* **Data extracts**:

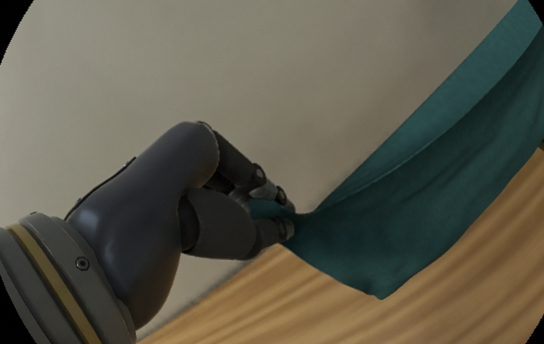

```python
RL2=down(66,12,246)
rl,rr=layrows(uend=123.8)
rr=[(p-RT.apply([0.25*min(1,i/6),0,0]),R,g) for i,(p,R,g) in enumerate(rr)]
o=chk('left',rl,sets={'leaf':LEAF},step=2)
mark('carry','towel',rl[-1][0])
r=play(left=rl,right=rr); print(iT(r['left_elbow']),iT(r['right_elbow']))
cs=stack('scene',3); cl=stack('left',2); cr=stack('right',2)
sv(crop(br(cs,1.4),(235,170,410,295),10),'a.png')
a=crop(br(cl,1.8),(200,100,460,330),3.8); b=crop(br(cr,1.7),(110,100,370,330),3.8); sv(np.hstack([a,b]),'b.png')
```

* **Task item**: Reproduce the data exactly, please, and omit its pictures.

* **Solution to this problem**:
```python
RL2=down(66,12,246)
rl,rr=layrows(uend=123.8)
rr=[(p-RT.apply([0.25*min(1,i/6),0,0]),R,g) for i,(p,R,g) in enumerate(rr)]
o=chk('left',rl,sets={'leaf':LEAF},step=2)
mark('carry','towel',rl[-1][0])
r=play(left=rl,right=rr); print(iT(r['left_elbow']),iT(r['right_elbow']))
cs=stack('scene',3); cl=stack('left',2); cr=stack('right',2)
sv(crop(br(cs,1.4),(235,170,410,295),10),'a.png')
a=crop(br(cl,1.8),(200,100,460,330),3.8); b=crop(br(cr,1.7),(110,100,370,330),3.8); sv(np.hstack([a,b]),'b.png')
```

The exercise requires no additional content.